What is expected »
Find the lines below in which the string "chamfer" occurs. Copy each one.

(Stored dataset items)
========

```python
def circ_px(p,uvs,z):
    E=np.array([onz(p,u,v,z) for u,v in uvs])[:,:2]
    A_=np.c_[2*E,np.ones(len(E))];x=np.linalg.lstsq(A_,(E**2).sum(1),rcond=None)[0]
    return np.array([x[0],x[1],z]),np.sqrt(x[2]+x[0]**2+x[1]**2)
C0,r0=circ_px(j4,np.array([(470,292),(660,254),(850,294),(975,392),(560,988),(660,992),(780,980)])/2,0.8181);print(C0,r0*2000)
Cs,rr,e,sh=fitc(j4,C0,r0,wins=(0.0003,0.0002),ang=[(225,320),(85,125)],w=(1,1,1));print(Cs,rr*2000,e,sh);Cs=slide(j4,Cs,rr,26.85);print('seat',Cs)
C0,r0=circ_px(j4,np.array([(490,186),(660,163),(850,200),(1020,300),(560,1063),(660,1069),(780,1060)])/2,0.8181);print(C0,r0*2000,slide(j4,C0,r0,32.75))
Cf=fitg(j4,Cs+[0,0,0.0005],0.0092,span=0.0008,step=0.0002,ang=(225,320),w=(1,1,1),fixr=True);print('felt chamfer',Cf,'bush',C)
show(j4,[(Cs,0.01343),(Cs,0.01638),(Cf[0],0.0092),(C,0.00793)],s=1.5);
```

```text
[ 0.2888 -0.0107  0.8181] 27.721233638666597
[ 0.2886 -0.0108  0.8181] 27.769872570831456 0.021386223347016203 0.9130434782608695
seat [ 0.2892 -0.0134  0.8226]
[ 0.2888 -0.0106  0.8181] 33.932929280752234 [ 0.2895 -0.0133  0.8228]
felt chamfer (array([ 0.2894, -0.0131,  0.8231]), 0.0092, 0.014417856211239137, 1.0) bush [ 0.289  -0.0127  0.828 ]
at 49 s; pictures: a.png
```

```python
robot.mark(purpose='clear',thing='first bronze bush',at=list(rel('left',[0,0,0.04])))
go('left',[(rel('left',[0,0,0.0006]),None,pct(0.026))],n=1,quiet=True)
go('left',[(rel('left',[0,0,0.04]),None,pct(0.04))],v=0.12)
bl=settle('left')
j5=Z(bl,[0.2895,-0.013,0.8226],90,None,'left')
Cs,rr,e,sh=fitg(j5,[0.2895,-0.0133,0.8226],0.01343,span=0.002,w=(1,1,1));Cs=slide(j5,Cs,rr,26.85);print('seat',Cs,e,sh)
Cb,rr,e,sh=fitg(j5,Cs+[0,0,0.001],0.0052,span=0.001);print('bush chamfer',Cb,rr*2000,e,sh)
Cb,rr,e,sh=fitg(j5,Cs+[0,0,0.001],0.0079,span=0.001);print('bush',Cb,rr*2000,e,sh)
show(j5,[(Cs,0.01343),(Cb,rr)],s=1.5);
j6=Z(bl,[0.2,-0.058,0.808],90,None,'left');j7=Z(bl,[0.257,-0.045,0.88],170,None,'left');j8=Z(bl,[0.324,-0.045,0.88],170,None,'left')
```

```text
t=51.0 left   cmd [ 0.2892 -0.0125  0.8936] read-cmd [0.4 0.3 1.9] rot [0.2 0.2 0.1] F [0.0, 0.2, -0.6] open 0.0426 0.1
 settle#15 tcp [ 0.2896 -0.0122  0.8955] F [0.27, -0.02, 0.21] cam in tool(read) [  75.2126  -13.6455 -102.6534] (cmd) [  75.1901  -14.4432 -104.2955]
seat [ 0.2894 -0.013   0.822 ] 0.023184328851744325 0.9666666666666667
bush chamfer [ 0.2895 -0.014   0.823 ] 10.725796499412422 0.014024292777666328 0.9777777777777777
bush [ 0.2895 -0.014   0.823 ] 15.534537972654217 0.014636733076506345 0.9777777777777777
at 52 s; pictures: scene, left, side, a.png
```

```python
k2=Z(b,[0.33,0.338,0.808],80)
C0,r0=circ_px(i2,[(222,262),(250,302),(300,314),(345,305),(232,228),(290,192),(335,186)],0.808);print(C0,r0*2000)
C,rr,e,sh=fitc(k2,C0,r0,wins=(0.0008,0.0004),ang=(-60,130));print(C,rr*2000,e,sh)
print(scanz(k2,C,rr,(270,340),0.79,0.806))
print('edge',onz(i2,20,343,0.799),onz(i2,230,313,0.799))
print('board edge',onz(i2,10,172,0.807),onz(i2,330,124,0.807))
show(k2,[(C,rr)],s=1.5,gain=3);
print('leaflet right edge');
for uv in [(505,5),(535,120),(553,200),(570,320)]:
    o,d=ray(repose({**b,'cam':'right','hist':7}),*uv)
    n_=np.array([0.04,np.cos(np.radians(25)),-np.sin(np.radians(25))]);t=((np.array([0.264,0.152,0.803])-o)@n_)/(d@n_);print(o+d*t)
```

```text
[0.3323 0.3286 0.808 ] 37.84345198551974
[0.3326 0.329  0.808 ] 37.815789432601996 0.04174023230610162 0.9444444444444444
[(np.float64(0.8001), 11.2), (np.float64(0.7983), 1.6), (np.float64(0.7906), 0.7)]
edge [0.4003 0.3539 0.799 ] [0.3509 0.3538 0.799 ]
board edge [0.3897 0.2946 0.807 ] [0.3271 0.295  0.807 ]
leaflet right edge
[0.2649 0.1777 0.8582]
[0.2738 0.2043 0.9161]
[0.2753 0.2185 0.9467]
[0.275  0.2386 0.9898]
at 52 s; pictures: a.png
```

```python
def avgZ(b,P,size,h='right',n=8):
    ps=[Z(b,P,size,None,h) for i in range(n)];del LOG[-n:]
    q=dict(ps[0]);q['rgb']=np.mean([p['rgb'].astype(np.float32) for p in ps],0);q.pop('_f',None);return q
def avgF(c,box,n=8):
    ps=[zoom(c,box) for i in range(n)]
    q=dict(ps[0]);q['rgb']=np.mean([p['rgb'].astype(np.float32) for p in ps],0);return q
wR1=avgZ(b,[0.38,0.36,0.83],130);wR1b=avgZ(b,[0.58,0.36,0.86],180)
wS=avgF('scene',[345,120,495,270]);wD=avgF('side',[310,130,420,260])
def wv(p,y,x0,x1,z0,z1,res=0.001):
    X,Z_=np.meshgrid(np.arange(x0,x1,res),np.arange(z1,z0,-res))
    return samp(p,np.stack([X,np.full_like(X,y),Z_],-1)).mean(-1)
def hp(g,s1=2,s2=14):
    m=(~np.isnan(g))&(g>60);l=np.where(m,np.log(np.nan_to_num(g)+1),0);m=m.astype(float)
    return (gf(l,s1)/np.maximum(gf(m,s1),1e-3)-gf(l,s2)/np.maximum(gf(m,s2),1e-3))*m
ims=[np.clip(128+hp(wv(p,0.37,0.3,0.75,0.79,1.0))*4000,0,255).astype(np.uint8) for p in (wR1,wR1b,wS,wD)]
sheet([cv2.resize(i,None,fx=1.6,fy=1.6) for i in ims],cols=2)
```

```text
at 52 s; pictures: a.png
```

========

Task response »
Cf=fitg(j4,Cs+[0,0,0.0005],0.0092,span=0.0008,step=0.0002,ang=(225,320),w=(1,1,1),fixr=True);print('felt chamfer',Cf,'bush',C)
felt chamfer (array([ 0.2894, -0.0131,  0.8231]), 0.0092, 0.014417856211239137, 1.0) bush [ 0.289  -0.0127  0.828 ]
Cb,rr,e,sh=fitg(j5,Cs+[0,0,0.001],0.0052,span=0.001);print('bush chamfer',Cb,rr*2000,e,sh)
bush chamfer [ 0.2895 -0.014   0.823 ] 10.725796499412422 0.014024292777666328 0.9777777777777777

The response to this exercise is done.